The most common roots with -scope
The first part of the compound identifies what or where you observe:
micro- (small): microscope (sees bacteria, cells)
tele- (far): telescope (sees stars, planets)
steto- (chest): stethoscope (listens to the heart)
endo- (inside): endoscope (sees inside the body)
peri- (around): periscope (sees above a surface)
kaleo- (beautiful): kaleidoscope
gyro- (rotation): gyroscope
horo- (hour): horoscope ("seeing the birth hour")

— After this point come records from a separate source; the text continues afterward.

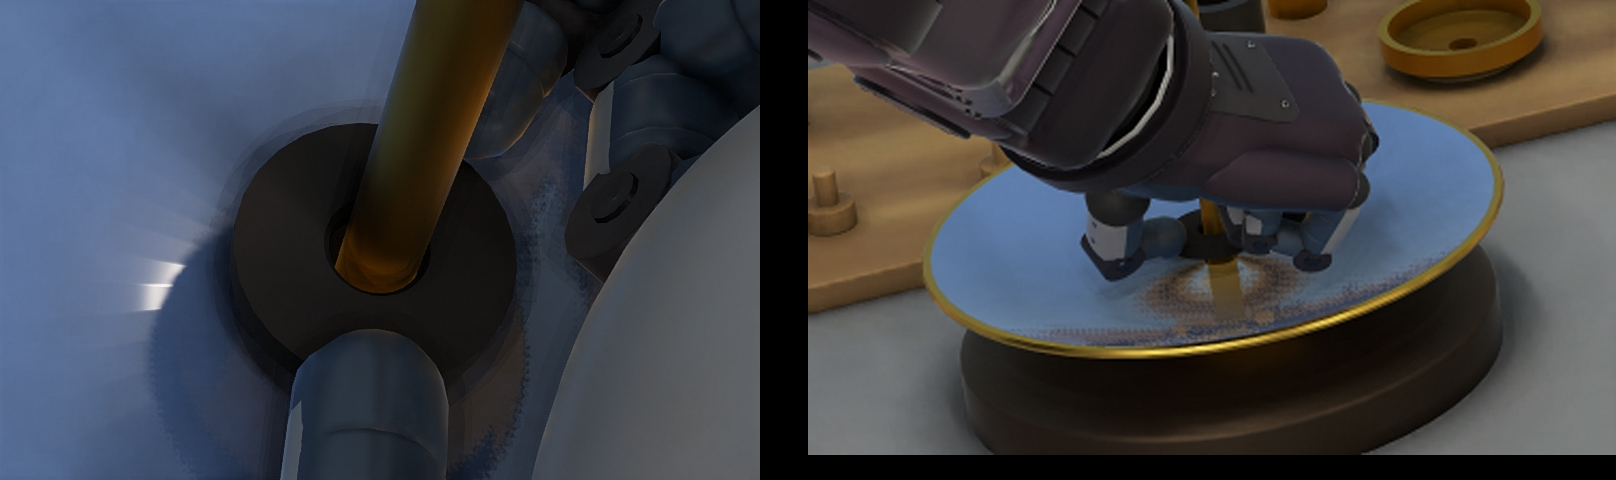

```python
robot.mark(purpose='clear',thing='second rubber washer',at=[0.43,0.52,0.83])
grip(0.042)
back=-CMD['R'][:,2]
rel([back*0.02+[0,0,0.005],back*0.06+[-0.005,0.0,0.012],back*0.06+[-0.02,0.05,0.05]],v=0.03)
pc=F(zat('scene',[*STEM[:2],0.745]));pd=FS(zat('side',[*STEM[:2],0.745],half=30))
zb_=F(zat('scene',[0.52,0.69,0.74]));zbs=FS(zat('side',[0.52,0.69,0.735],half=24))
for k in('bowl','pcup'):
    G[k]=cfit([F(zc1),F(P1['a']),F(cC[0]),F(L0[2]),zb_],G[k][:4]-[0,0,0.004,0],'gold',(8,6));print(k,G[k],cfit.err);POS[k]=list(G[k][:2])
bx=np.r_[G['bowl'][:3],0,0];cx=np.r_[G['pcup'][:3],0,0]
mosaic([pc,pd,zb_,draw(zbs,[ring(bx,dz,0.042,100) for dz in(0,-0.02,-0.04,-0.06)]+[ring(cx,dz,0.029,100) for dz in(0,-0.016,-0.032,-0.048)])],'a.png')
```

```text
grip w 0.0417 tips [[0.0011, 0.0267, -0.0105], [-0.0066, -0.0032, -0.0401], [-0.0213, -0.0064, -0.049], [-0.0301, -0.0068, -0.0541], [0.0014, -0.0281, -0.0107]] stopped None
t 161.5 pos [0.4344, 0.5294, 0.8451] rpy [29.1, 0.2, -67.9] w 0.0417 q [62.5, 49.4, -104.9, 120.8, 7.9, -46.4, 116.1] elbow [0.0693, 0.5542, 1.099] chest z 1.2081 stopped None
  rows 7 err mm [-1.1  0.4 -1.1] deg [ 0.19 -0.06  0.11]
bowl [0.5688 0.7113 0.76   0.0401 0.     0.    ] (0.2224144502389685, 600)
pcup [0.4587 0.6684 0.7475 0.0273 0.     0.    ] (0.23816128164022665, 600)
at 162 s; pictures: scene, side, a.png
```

The word family: -scope, -scopy, -scopic
"Scope" alone in modern English means "range" or "field" ("outside the scope of this project") — not an instrument.
The -scope word family:
-scope = the instrument (microscope)
-scopy = the technique/process (microscopy, endoscopy, laparoscopy)
-scopic = the adjective: microscopic (very small), telescopic (seen through a telescope)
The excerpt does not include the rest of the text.